Isolation and AFM imaging of TRPV4 homomers and TRPP2-TRPV4 heteromers. (A and B) Detection of proteins in samples from cells expressing either TRPV4 alone (A) or both TRPP2 and TRPV4 (B) eluted from Ni²⁺-agarose columns. Samples were analyzed by SDS-polyacrylamide gel electrophoresis and immunoblotting using anti-tag antibodies, followed by horseradish peroxidase-conjugated goat secondary antibodies. The total yield of isolated proteins was ∼500 ng, of which 30 ng was loaded on the gels. (Arrowheads) Molecular-mass markers (kDa). (C) Low-magnification AFM image of proteins isolated from TRPV4-expressing cells. (Right) Shade-height scale. (D and E) Frequency distributions of molecular volumes of proteins isolated from cells expressing TRPV4 (D) and TRPP2-TRPV4 (E). (Curves) Fitted Gaussian functions. The means of the distributions (± SE) are indicated.

Figure 4

Decoration of TRPV4 channels with anti-Myc antibodies. (A) Low-magnification AFM images of a sample of isolated TRPV4 that had been incubated with anti-Myc antibodies. (Arrowhead) Singly-decorated TRPV4 particle. (Arrows) Doubly-decorated particles. (Right) Shade-height scale. (B) Gallery of zoomed images of TRPV4 particles that are undecorated (top), or decorated by one (middle) or two (bottom) peripheral particles (antibodies). One triply decorated particle is also shown. Angles between pairs of antibodies are indicated. (Right) Shade-height scale. (C) Frequency distribution of angles between pairs of bound antibodies. The curve indicates the fitted Gaussian functions. The peaks of the distribution are indicated.

Figure 5

Decoration of TRPP2-TRPV4 channels with anti-Myc and anti-V5 antibodies. (A) Gallery of zoomed images of particles that are undecorated (top), decorated by one or two anti-Myc antibodies (middle), or decorated by one or two anti-V5 antibodies (bottom). Angles between pairs of antibodies are indicated. (Right) Shade-height scale. (B) Frequency distributions of angles between pairs of bound anti-Myc and anti-V5 antibodies. The curves indicate the fitted Gaussian functions.
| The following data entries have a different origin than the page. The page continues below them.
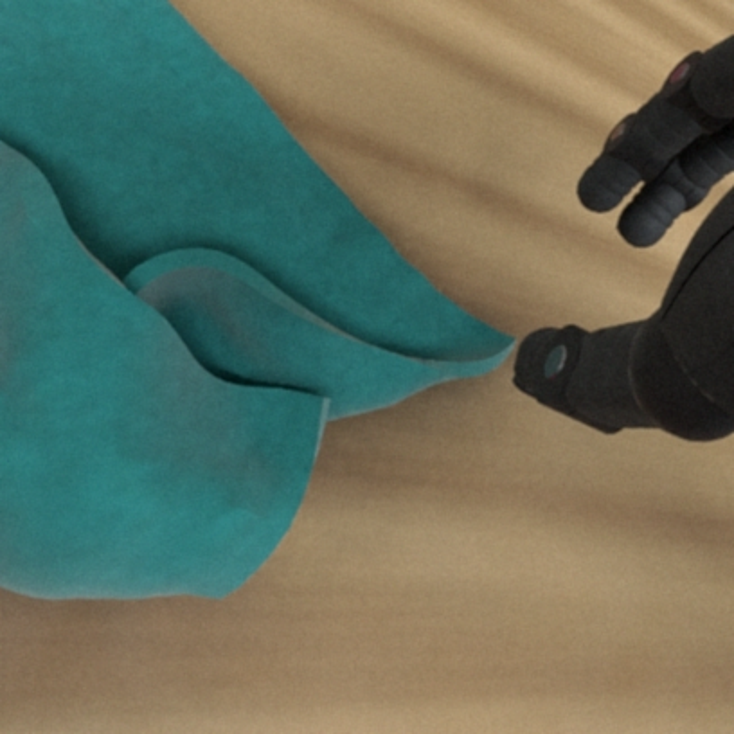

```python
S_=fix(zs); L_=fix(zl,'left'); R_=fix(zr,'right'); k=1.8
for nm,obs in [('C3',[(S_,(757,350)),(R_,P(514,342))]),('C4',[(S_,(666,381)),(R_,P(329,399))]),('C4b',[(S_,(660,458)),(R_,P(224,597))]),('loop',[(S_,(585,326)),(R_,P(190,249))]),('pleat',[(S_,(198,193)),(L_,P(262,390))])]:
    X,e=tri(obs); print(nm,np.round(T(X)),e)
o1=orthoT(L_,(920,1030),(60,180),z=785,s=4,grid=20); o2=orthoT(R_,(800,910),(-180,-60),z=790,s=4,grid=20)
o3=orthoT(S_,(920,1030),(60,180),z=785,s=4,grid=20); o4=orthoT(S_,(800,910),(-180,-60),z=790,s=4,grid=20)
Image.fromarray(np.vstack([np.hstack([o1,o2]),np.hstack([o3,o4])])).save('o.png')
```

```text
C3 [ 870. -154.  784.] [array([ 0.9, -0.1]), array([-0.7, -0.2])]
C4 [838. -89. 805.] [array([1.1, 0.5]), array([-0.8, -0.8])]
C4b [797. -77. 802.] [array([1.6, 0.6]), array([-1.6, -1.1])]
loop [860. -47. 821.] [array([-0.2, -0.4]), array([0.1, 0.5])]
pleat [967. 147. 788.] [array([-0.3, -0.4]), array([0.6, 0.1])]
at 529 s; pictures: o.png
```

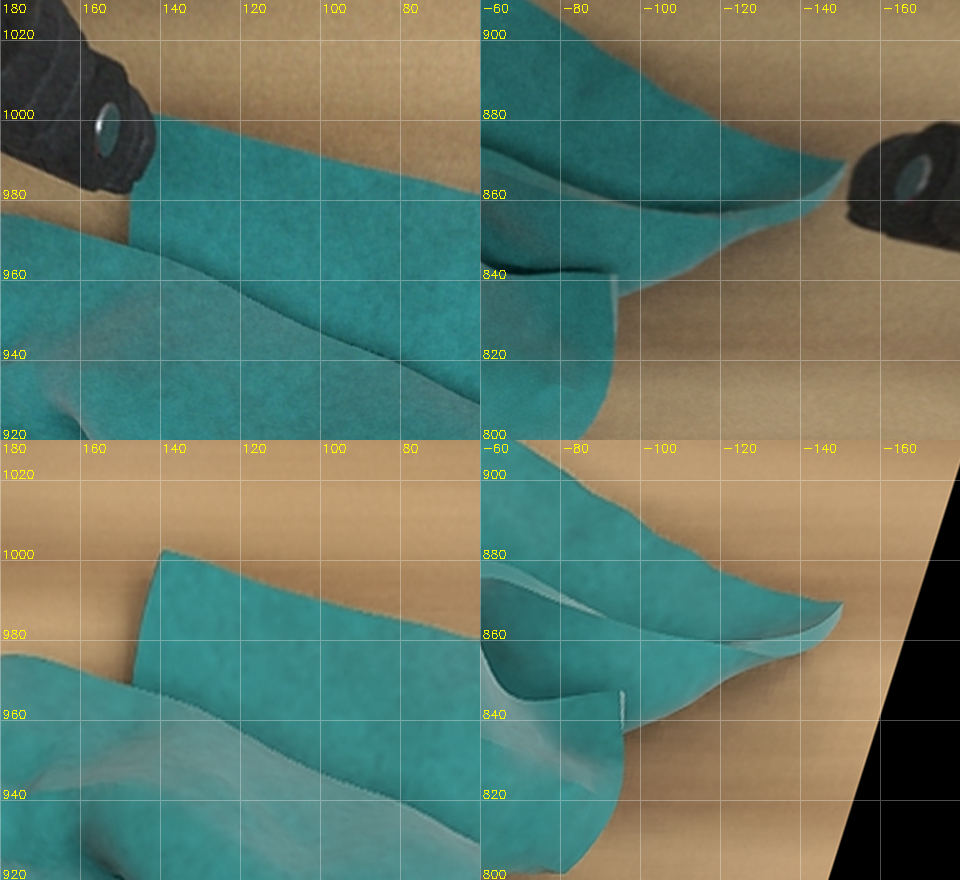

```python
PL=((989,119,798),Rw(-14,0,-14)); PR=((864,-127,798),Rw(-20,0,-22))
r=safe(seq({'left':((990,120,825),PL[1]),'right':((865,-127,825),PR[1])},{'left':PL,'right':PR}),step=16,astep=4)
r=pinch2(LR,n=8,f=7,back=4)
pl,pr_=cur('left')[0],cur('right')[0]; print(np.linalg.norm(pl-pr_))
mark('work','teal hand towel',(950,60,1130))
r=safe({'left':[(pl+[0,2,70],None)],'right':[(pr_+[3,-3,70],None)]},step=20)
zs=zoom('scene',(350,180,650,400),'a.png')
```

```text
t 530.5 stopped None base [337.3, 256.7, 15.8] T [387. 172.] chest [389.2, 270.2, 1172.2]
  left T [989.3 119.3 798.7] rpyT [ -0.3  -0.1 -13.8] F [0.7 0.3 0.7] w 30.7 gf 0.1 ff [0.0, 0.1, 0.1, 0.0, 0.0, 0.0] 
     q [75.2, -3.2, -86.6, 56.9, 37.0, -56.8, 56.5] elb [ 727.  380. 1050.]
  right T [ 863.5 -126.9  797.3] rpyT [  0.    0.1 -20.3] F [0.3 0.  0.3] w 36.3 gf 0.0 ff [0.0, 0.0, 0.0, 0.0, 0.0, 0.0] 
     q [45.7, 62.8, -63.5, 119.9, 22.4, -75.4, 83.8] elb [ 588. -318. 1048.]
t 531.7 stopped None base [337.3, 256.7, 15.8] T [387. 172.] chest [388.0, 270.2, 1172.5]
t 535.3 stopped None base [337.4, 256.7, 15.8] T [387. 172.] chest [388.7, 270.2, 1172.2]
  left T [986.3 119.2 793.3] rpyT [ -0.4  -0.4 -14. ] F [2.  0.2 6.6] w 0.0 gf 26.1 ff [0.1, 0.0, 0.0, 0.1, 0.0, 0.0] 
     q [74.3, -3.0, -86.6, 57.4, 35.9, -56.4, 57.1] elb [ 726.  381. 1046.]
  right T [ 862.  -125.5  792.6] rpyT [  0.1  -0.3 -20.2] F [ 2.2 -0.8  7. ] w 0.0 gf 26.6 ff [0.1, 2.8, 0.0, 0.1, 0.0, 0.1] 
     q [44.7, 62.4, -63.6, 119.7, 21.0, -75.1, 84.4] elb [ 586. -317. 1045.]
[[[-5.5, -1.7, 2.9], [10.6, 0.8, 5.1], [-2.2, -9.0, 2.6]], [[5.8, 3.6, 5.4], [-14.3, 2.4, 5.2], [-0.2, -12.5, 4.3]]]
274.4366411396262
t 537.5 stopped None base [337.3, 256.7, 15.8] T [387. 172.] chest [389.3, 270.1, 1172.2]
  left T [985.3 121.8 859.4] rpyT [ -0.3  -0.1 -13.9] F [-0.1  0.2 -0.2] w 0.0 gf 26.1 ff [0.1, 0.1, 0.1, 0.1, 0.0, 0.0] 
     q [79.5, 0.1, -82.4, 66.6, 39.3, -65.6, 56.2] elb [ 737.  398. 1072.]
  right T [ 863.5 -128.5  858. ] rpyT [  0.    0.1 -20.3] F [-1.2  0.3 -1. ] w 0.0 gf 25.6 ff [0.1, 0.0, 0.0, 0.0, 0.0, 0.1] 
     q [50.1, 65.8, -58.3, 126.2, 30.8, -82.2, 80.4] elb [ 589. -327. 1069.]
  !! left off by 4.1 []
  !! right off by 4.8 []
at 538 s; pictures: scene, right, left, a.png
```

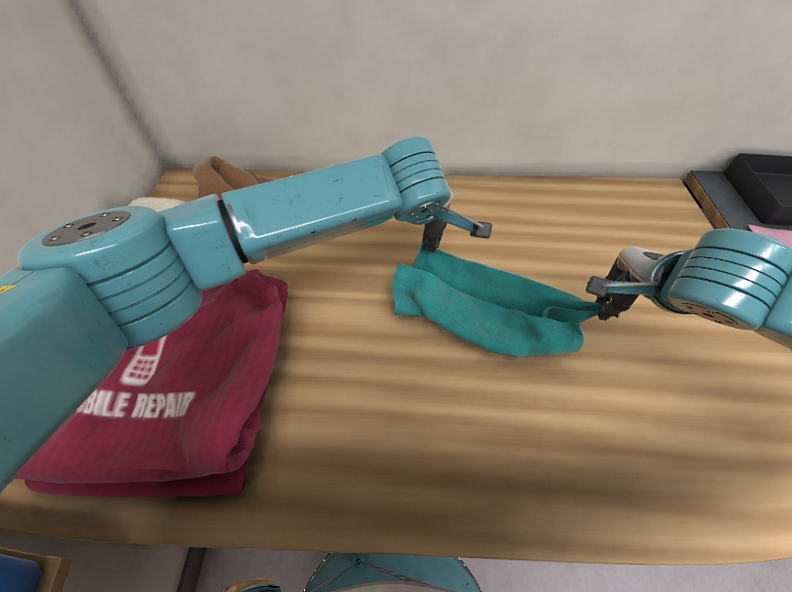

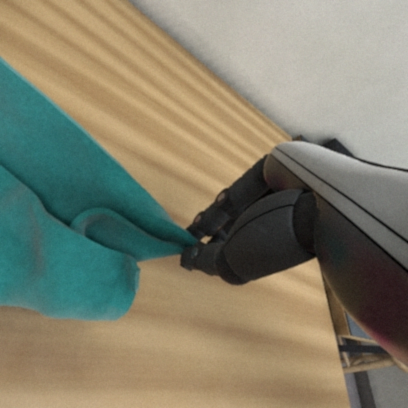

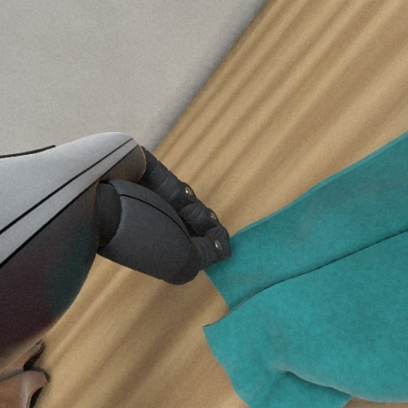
The peaks of the distributions are indicated. (C) (Diagram) Predominant subunit arrangement within the TRPP2-TRPV4 heteromer, as revealed by the antibody decoration patterns.

Figure 6

Decoration of TRPP2-TRPV4 channels isolated from cells expressing TRPP2-Myc and TRPV4-V5/His₆ with anti-Myc antibodies. (A) Gallery of zoomed images of particles decorated by two anti-Myc antibodies. Angles between pairs of antibodies are indicated. (Right) Shade-height scale. (B) Frequency distributions of angles between pairs of bound anti-Myc antibodies. (Curve) Fitted Gaussian function. The peak of the distribution is indicated. (C) (Diagram) Subunit arrangement within the TRPP2-TRPV4 heteromer, as revealed by the antibody decoration pattern.